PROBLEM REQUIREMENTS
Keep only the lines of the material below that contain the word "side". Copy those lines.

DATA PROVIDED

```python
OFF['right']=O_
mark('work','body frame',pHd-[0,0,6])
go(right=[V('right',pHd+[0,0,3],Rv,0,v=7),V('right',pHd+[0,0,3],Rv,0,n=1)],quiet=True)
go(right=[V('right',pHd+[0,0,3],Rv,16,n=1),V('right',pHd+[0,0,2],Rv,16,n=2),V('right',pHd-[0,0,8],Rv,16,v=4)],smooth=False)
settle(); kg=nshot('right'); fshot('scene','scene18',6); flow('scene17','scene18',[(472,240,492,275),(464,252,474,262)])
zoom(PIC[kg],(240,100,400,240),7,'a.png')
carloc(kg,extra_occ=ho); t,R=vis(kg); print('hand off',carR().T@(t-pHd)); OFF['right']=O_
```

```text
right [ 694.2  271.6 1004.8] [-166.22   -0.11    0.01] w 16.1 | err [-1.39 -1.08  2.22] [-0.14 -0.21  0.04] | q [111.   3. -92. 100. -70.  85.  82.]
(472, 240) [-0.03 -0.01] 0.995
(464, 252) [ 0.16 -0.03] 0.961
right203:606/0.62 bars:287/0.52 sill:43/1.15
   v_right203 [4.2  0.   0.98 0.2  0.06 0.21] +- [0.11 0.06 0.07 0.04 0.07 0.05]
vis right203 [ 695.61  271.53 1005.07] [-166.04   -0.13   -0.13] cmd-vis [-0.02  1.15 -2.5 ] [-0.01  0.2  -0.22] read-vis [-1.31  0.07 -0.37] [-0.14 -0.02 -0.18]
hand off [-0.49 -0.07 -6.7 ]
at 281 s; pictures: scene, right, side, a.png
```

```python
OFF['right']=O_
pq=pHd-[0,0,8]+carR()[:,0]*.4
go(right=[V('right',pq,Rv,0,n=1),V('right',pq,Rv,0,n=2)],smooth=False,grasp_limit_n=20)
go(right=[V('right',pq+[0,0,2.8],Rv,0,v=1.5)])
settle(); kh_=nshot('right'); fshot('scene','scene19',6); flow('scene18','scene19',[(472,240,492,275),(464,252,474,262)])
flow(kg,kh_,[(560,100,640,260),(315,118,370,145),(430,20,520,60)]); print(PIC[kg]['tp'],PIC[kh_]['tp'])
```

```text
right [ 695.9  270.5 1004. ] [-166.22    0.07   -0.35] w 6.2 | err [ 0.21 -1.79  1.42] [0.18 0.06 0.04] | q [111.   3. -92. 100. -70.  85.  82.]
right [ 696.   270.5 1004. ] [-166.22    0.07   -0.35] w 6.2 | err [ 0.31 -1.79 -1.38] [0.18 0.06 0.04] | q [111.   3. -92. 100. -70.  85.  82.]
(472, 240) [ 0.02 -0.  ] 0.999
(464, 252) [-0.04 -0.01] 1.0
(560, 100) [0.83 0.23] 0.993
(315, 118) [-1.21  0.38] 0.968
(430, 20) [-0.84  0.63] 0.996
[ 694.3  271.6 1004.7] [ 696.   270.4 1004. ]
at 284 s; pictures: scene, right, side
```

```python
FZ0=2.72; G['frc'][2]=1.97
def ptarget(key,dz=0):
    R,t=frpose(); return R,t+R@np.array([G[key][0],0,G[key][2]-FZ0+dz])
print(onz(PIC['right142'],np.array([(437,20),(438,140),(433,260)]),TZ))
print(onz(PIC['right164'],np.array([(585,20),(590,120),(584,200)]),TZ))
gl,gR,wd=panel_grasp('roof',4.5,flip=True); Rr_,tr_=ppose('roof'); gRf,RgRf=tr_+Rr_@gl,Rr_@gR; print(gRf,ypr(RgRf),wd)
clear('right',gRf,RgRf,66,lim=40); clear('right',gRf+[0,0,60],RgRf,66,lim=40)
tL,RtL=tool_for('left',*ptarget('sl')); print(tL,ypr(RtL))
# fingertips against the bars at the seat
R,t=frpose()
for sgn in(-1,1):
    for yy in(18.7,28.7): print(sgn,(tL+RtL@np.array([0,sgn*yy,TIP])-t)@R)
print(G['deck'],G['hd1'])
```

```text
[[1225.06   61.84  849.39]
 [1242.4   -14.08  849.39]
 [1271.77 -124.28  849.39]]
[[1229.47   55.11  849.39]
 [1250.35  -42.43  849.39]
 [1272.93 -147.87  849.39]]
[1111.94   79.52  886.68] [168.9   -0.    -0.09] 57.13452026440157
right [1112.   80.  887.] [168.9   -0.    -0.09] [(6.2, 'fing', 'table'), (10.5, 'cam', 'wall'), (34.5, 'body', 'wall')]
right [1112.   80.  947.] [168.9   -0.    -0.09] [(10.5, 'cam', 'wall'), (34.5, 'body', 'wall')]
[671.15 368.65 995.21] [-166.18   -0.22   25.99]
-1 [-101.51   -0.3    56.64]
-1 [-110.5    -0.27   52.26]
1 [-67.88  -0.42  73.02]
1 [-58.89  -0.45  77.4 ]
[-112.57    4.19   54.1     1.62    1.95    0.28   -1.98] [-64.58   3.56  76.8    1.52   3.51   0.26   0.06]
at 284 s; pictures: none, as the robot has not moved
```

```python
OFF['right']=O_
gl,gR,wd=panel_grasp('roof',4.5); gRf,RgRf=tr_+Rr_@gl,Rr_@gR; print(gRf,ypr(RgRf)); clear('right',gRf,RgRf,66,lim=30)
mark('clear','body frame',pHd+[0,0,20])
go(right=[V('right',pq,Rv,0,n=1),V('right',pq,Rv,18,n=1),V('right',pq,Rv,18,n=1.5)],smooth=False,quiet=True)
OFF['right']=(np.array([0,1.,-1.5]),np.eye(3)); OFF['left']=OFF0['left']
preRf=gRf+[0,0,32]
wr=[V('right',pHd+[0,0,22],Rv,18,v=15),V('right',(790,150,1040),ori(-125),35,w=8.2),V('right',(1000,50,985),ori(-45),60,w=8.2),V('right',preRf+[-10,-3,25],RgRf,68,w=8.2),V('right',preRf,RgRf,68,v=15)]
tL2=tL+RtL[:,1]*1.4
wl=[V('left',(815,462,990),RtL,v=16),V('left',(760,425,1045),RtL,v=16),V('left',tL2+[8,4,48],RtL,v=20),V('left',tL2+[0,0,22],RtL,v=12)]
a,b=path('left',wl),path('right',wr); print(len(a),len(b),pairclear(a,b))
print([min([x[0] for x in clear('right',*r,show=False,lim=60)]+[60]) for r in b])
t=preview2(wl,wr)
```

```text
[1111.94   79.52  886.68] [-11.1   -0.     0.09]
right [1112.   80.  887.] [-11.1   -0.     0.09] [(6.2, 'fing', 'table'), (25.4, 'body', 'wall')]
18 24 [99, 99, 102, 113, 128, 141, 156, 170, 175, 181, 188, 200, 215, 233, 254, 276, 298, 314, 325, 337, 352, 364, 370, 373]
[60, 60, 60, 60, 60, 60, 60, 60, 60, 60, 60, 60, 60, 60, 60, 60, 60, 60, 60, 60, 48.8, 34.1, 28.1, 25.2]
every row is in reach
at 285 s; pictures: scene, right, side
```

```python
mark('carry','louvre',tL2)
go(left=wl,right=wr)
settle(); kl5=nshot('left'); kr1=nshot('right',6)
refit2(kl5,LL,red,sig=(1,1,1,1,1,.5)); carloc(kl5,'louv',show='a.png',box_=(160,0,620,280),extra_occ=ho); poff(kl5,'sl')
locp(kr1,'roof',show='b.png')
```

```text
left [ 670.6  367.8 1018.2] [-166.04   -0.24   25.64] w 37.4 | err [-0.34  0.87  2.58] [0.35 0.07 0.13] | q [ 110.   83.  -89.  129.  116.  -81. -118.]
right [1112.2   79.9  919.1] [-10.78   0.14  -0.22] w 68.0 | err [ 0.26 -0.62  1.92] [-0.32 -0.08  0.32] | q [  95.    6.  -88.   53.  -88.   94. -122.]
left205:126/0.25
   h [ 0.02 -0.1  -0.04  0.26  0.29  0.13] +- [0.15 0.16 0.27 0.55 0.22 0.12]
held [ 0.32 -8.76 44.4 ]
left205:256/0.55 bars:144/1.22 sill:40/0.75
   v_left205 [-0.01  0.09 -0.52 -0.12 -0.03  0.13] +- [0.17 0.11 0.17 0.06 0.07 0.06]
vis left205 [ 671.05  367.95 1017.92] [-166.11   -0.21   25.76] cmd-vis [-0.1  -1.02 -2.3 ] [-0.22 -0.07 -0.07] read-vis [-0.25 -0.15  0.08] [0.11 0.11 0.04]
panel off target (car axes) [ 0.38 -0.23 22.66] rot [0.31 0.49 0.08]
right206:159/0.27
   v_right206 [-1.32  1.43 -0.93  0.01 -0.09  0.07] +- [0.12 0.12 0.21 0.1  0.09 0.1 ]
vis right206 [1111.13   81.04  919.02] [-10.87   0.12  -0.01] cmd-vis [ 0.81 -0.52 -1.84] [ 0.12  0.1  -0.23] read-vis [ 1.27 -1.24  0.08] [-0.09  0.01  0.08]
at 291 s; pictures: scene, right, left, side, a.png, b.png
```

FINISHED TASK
at 281 s; pictures: scene, right, side, a.png
at 284 s; pictures: scene, right, side
at 285 s; pictures: scene, right, side
at 291 s; pictures: scene, right, left, side, a.png, b.png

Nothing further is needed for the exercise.